American actress (born 1978)

Tara Platt (born June 18, 1978) is an American actress and author who has provided voices for dozens of English-language versions of Japanese anime films, television series and video games. Her notable roles in anime include Temari in Naruto and Reina in Rave Master. She also voices Kali Belladonna in RWBY, Mitsuru Kirijo and Elizabeth in Persona 3, Eva Heinemann in Monster, Edelgard von Hresvelg in Fire Emblem: Three Houses, Miriel & Flavia in Fire Emblem: Awakening, Anna Williams from the Tekken series, as well as characters in Mortal Kombat vs. DC Universe, Ultimate Marvel vs. Capcom 3, Saints Row: The Third, Bayonetta 2, Setsuka from Soulcalibur series, League of Legends, and Yuri Watanabe / Wraith in the Marvel's Spider-Man series by Insomniac Games.

== Early life ==
Tara Platt was born on June 18, 1978, in Fairfax, Virginia. She is of Russian-Mongolian, European, and Native American descent.

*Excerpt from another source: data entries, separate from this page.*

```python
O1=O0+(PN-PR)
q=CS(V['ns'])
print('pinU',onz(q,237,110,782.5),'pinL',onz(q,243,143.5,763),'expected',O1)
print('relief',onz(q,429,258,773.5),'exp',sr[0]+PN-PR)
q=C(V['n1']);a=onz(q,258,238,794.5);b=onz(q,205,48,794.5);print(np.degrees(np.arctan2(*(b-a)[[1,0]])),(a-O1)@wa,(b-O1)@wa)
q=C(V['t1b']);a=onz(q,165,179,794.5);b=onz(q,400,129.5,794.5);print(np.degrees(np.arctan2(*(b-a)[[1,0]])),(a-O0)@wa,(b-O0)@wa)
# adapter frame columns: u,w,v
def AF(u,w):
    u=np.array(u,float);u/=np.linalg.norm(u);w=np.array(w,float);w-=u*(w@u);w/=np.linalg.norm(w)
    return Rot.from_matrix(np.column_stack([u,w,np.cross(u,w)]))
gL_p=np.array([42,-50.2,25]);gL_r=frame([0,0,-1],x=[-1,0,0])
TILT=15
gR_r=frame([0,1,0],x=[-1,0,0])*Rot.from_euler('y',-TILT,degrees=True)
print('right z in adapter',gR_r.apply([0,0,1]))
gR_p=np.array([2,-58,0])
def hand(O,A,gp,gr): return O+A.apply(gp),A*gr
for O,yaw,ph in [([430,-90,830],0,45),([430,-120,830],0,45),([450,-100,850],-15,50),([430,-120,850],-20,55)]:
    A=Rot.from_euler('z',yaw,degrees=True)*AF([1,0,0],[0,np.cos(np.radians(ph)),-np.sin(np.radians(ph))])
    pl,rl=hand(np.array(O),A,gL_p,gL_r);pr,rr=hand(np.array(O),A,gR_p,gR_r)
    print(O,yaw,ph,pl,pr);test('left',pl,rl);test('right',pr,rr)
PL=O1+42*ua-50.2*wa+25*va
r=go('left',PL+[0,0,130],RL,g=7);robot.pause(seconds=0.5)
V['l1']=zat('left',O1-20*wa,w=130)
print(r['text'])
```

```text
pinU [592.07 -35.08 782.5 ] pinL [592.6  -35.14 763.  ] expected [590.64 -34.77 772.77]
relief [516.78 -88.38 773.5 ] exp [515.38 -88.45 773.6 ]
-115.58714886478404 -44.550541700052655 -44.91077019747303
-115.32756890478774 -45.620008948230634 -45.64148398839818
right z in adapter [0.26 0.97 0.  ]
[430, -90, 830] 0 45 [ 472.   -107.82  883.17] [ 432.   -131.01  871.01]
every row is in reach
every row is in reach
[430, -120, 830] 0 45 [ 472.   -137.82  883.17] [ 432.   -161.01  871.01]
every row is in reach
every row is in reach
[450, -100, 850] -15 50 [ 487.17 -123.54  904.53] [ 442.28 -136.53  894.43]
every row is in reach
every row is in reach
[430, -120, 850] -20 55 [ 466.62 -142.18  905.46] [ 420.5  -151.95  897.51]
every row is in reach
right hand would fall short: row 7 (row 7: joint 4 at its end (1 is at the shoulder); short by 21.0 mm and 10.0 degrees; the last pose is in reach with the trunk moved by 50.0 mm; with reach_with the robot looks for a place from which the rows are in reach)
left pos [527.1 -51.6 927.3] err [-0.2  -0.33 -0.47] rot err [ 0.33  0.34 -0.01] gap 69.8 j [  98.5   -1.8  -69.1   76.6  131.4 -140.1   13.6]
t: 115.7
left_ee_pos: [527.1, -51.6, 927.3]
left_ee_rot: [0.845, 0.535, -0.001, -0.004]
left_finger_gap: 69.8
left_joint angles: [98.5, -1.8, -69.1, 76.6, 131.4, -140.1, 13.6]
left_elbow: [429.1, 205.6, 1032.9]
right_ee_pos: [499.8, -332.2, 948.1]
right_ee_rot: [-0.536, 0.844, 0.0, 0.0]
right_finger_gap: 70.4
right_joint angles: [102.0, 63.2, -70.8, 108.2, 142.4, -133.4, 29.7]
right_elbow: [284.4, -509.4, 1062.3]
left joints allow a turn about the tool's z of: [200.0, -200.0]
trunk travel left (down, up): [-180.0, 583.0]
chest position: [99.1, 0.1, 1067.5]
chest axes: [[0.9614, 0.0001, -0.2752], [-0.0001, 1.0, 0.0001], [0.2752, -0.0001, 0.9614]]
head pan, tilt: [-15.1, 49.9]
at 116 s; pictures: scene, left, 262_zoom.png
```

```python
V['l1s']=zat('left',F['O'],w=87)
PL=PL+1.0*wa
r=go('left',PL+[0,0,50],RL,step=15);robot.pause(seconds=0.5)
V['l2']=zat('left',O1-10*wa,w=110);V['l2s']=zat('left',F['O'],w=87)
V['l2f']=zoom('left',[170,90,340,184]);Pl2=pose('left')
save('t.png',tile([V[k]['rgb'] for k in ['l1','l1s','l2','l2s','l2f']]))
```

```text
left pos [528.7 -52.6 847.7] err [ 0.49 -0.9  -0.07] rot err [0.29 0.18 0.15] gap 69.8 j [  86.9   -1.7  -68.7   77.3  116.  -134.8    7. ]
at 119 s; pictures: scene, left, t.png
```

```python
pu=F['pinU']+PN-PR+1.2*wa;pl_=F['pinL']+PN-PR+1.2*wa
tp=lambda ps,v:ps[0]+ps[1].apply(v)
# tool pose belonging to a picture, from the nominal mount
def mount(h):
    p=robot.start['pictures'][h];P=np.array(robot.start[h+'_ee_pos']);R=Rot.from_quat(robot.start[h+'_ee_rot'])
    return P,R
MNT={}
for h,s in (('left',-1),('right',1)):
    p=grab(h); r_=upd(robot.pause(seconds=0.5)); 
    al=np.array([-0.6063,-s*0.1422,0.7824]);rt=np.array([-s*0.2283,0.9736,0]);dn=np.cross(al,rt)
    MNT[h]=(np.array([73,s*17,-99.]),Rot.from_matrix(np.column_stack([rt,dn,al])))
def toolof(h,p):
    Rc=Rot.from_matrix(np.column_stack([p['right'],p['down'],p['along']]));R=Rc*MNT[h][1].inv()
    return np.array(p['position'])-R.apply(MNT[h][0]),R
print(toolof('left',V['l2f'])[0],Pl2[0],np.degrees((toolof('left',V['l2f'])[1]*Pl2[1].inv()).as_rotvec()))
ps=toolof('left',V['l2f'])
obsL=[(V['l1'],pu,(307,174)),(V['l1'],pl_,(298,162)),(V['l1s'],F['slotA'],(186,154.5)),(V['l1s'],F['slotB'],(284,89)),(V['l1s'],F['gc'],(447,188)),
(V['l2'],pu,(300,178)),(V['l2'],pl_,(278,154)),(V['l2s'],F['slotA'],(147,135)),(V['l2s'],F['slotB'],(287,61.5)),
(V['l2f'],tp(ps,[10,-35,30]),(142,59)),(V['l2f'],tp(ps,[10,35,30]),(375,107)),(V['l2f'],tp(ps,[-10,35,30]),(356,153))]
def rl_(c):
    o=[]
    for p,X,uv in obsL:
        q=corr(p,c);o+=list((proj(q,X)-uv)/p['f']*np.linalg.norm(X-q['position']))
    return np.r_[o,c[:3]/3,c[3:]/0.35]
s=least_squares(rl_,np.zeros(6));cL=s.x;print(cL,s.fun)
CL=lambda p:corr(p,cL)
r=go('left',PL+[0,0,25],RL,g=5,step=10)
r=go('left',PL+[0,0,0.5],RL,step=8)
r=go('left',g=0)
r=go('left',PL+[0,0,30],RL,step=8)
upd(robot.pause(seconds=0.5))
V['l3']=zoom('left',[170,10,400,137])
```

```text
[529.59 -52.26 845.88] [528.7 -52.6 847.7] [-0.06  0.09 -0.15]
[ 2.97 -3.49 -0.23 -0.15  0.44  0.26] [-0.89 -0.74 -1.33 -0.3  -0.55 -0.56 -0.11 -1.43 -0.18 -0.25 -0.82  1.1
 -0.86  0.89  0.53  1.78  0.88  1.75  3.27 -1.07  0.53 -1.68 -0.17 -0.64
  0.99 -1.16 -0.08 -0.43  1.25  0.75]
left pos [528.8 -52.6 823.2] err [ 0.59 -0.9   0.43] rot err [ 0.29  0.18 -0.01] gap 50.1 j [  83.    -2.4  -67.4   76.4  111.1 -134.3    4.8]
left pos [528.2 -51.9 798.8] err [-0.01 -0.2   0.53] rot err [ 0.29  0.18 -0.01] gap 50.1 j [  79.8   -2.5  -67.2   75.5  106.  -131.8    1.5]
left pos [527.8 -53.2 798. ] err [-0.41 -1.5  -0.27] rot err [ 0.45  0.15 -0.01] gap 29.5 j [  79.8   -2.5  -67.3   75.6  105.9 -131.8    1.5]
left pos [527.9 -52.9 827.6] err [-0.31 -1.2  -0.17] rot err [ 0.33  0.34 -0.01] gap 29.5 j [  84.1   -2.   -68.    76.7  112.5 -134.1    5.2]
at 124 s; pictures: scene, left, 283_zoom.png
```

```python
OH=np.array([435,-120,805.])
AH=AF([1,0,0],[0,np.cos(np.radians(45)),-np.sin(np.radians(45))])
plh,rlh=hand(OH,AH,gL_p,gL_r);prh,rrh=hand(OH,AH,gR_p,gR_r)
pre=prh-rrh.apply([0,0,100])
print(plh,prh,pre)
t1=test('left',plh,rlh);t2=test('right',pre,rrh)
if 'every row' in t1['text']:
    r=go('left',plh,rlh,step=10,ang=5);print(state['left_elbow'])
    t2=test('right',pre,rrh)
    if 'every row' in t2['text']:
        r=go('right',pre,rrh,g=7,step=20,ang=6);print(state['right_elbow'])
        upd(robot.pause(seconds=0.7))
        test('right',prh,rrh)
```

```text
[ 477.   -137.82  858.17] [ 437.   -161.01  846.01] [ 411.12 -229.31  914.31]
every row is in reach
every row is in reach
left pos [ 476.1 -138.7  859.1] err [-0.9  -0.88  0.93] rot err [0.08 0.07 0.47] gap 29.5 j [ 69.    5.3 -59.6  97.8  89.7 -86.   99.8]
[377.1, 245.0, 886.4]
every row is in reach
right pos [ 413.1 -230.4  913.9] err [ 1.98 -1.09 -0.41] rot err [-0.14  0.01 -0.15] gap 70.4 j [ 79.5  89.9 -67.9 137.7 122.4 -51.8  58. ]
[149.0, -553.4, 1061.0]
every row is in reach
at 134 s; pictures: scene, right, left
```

Platt moved around a lot when she was young, and her family settled in Chelsea, Michigan when she was 14. She went to Rutgers University's Mason Gross School of the Arts in New Brunswick, New Jersey, where she earned her Bachelor of Fine Arts in theatre arts in 1999. She also studied at the London Academy of Theatre. She lived in New York and worked off-Broadway, and later moved to Los Angeles.

== Career ==
On screen, Platt has appeared in television shows like Scandal, Hawaii Five-0, Castle and Revenge, as well as the feature film The Call. Platt has also performed in shows written and directed by John de Lancie. She played Juliet in Romeo and Juliet (with both the Pasadena Civic and the Toyota Youth Shakespeare Series with the Los Angeles Philharmonic); Titania in A Midsummer Night's Dream; Katherine in The Taming of the Shrew; and appeared in First Nights: Clara and Robert Schumann at the Walt Disney Concert Hall as Clara Schumann, in a role written for her by de Lancie.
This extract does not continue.